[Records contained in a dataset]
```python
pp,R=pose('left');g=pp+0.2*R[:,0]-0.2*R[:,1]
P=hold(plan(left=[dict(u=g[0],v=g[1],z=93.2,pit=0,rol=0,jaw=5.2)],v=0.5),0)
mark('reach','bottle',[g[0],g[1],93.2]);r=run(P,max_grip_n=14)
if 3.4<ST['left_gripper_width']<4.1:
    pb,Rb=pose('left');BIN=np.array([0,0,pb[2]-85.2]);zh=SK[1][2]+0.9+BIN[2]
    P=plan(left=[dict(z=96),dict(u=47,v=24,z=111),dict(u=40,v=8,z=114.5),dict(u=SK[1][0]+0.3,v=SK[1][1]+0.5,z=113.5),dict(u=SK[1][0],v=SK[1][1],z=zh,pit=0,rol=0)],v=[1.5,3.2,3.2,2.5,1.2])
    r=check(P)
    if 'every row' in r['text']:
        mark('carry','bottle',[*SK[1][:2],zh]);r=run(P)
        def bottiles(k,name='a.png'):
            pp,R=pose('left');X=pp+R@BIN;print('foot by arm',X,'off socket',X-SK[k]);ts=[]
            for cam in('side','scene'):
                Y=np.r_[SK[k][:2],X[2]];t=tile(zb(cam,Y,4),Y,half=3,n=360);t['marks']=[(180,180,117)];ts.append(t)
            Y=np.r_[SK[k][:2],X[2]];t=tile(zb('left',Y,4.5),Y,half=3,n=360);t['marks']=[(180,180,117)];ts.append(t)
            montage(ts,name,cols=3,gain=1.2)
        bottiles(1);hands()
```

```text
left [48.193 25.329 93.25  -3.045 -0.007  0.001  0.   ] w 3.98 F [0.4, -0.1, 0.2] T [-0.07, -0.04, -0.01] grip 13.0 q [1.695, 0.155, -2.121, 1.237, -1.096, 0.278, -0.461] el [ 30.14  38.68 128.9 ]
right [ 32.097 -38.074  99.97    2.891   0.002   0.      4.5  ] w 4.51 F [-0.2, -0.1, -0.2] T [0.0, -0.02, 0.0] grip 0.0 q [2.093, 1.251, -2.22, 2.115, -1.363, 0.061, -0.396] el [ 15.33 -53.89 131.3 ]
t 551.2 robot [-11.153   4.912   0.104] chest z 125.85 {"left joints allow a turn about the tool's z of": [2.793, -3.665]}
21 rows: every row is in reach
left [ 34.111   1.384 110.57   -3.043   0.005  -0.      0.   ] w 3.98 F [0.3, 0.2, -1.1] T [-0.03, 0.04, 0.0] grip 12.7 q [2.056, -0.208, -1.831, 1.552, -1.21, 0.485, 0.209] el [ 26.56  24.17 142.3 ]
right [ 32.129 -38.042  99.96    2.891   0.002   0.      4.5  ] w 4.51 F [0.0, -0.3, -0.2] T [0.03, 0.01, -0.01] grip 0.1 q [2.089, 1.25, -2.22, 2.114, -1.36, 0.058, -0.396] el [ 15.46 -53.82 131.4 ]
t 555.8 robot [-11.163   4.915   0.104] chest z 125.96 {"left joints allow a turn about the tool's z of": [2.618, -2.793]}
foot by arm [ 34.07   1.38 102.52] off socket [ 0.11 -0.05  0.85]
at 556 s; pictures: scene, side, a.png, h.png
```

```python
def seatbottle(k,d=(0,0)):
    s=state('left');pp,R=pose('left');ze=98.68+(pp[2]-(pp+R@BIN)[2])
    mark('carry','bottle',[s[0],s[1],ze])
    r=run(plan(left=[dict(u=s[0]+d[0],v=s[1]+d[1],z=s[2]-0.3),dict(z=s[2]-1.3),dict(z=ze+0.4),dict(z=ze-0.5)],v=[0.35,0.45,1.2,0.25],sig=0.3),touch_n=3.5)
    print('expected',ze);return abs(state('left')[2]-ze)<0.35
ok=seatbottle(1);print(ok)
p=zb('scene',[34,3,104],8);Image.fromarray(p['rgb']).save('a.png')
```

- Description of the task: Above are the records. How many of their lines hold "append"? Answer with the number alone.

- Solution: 2